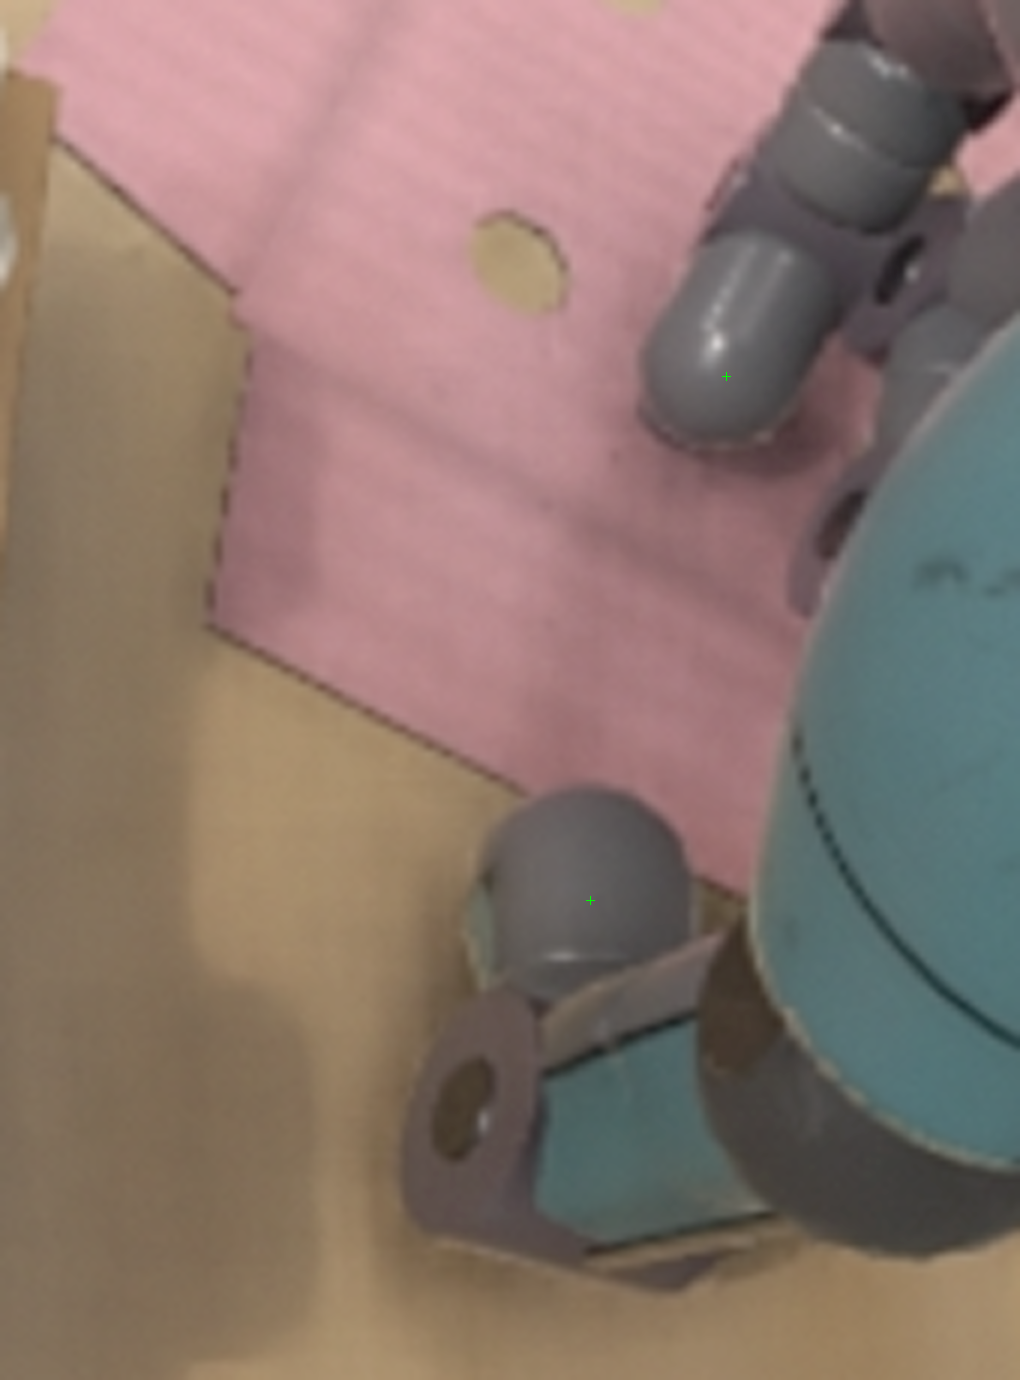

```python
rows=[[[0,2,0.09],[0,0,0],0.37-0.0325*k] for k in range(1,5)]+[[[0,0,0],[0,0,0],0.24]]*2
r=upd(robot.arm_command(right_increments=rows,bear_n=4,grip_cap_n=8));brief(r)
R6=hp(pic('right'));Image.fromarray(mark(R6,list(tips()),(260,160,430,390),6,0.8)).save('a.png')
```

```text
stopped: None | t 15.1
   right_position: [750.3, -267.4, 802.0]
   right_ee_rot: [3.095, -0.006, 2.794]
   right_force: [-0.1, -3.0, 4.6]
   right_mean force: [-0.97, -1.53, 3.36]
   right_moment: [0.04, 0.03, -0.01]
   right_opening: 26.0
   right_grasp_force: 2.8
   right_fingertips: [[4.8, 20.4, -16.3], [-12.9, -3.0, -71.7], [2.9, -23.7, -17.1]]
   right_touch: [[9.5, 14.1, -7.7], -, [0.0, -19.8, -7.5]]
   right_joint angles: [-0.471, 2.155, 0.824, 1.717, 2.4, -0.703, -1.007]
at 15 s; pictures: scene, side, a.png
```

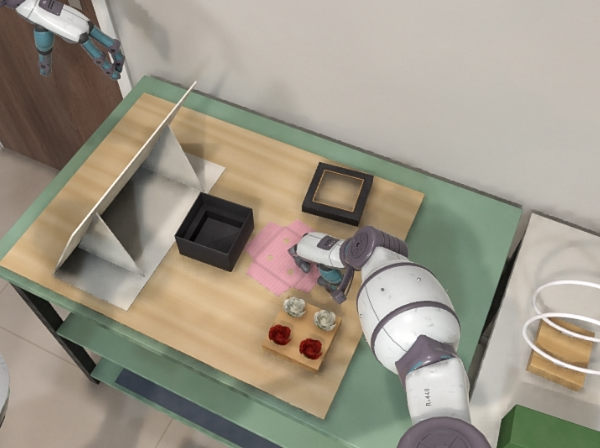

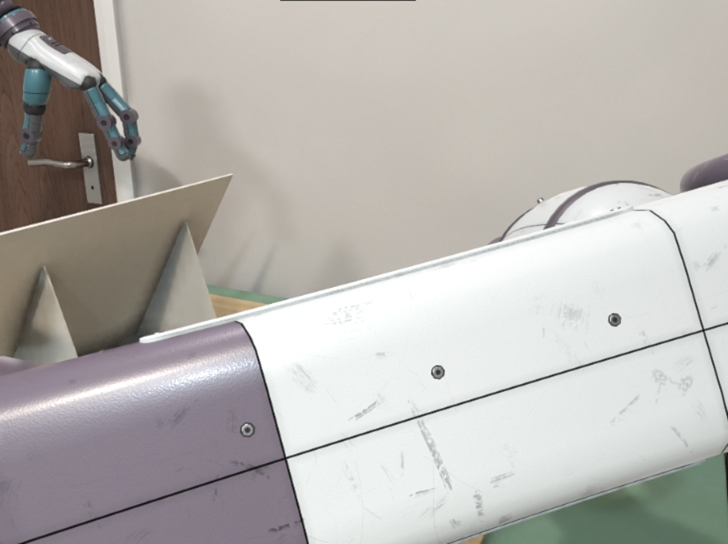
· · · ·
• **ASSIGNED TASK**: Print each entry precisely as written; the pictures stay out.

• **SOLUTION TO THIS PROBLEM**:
```python
rows=[[[0,2,0.09],[0,0,0],0.37-0.0325*k] for k in range(1,5)]+[[[0,0,0],[0,0,0],0.24]]*2
r=upd(robot.arm_command(right_increments=rows,bear_n=4,grip_cap_n=8));brief(r)
R6=hp(pic('right'));Image.fromarray(mark(R6,list(tips()),(260,160,430,390),6,0.8)).save('a.png')
```

```text
stopped: None | t 15.1
   right_position: [750.3, -267.4, 802.0]
   right_ee_rot: [3.095, -0.006, 2.794]
   right_force: [-0.1, -3.0, 4.6]
   right_mean force: [-0.97, -1.53, 3.36]
   right_moment: [0.04, 0.03, -0.01]
   right_opening: 26.0
   right_grasp_force: 2.8
   right_fingertips: [[4.8, 20.4, -16.3], [-12.9, -3.0, -71.7], [2.9, -23.7, -17.1]]
   right_touch: [[9.5, 14.1, -7.7], -, [0.0, -19.8, -7.5]]
   right_joint angles: [-0.471, 2.155, 0.824, 1.717, 2.4, -0.703, -1.007]
at 15 s; pictures: scene, side, a.png
```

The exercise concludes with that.